The author whose magnum opus, a novel detailing a class of the Igbo traditional culture with an invading European one, has been translated into about 50 languages, selling about 8 million copies to become “the most widely read book in modern African literature” (Wikipedia), was a distinguished professor at Brown University. His famous intervention in the debate on Joseph Conrad’s Heart of Darkness is a stuff of legends and has spawned essays after essay about the portrayal of Africa, the rise of African literature and outlook, and the need of more than just a single story. He was often called “The Father of African Literature.
Achebe’s latest book, There Was a Country, describes in his characteristic lucid prose a flattering ideal country in Nigeria and Biafra before and during the Nigerian Civil War of the 60s. Its characteristically blunt references and appropriation of blame to political players in Nigeria from the different sides of the warring divide made the book an instant classic and one that generated controversies and conversations, and re-opened old wounds about the civil war and the pogroms that came with it.
He also wrote a number of other prose fictions, including the children’s book Chike and the River(1966), How the Leopard Got His Claws (with John Iroaganachi) (1972). His famous work is, of course, Things Fall Apart, which is beyond the scope of these words to describe. African Statesman Nelson Mandela once referred to him as “the writer in whose company the prison walls came down”.
He has also won many awards and honours including but not limited to the Man Booker International Prize (June, 2007). According to his obituary in the Guardian UK , Achebe won the Commonwealth poetry prize for his collection Christmas in Biafra, was a finalist for the 1987 Booker prize for his novel Anthills of the Savannah. Chair of the judges on the occasion of his winning the Man Booker International, Elaine Showalter, said he had “inaugurated the modern African novel”, while her fellow judge, the South African Nobel laureate Nadine Gordimer, said his fiction was “an original synthesis of the psychological novel, the Joycean stream of consciousness, the postmodern breaking of sequence”, and that Achebe was “a joy and an illumination to read”. In a 1998 book review, Nadine Gordimer had referred to him as “a novelist who makes you laugh and then catch your breath in horror — a writer who has no illusions but is not disillusioned.”
As a political player in Nigeria, his role has been (especially since the end of the Civil War) that of a disappointed observer, and statesman. In 2004 and again in 2011, he turned down “National Honours” awarded to him by the two last democratic administrations in Nigeria, citing the problems of leadership, and chaos, particularly in his home state of Anambra. In his essays and commentary on Nigeria, he has consistently claimed “the failure of leadership” as one of the biggest problem the country faces.

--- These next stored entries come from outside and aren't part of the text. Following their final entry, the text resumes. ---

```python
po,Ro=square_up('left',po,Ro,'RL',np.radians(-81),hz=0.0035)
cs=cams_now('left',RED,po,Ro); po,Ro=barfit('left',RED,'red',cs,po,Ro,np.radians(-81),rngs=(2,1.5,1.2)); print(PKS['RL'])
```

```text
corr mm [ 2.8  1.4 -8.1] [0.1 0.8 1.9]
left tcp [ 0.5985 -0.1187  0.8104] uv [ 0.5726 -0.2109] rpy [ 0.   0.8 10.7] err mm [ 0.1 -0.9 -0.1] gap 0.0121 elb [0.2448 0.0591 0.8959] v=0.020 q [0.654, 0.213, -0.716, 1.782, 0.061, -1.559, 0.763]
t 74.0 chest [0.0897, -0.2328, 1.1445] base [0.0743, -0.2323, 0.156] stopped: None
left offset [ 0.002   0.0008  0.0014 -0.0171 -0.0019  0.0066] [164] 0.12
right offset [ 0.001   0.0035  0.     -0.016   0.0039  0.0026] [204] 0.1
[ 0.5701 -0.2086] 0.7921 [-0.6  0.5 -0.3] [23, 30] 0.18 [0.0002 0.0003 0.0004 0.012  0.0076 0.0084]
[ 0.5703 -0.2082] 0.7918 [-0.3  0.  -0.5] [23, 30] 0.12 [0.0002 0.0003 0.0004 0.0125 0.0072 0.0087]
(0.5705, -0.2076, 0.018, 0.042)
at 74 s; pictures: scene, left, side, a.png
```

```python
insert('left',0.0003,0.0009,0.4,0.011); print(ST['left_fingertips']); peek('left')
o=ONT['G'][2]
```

As much a crucial voice in literature and founding head of the Association of Nigerian Authors (ANA), Chinua Achebe also became a reverend voice for policy and political and moral intervention in Nigeria throughout his life. On March 22, 1990, he became paralyzed from the waist down – a result of a car accident in Lagos. The last public picture of him standing on his two feet was with fellow writers Wole Soyinka and J.P. Clark at (the seat of government) Dodan Baracks in the late 80s on a personal humanitarian intervention to plead for clemency on behalf of the life of accused coup plotter Mamman Vatsa, a struggling soldier-writer.
Born Albert Chínụ̀álụmọ̀gụ̀ Àchèbéin Ogidi (in the now Anambra state of Nigeria) on November 16, 1930, Chinua Achebe is survived by wife Christie, their daughters, Chinelo and Nwando, and their sons, Chidi and Ikechukwu.